Дьяков возвестил, как герольд:
— В четверг состоится торжественный вечер по случаю тезоименитства державы. Итак, к девятнадцати часам изволь быть в Зале Приемов. Ты зван.
— А ты? — с испугом спросил Подколзин.
— Не бойся. Я также. Я тень твоя. И в этом качестве буду рядом. Но просьба моя к тебе все та же: молчать. Несокрушимо молчать.
— А вдруг ко мне обратятся?
— Кивни. Ответь улыбкой. Причем — загадочной. Словом, ты должен быть инфернален. Такое публичное одиночество. И главное — ни слова, ни звука. Что сказала Анна Андревна Ахматова про Любовь Дмитриевну Менделееву?
— Не знаю я, что она сказала, — пробормотал Подколзин с обидой.

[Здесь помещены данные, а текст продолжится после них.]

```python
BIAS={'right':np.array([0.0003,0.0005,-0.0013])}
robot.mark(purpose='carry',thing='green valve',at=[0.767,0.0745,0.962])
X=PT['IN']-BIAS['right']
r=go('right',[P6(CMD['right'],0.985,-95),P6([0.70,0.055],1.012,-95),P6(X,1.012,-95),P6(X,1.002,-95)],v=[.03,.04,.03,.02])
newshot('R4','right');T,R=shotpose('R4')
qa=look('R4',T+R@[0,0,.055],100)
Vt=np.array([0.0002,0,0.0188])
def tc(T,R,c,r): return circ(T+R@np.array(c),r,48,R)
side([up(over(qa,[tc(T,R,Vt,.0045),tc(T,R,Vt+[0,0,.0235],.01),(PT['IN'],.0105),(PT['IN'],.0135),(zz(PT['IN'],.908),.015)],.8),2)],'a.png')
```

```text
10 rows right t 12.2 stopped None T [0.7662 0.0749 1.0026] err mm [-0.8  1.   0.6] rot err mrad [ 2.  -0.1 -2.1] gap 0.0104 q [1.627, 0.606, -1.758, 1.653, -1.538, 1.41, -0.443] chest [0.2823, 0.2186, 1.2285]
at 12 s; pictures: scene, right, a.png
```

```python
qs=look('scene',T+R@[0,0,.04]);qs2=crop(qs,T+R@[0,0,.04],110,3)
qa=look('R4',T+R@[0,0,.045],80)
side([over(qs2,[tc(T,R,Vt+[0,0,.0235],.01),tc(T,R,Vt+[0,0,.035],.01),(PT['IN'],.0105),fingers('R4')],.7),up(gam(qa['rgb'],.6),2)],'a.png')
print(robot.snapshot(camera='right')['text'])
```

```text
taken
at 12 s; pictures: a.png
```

— И очень жаль, — нахмурился Дьяков. — Анна Андревна о ней сказала: «Чтобы остаться Прекрасной Дамой, ей надо было лишь промолчать».
— Это Ахматова так сказала?
— Именно так, — заверил Дьяков.
— Слушай, она умная женщина.
— Этого у нее не отнимешь.
— А Менделеева не промолчала.
— Да, понесло со страшной силой. Напала какая-то логорея.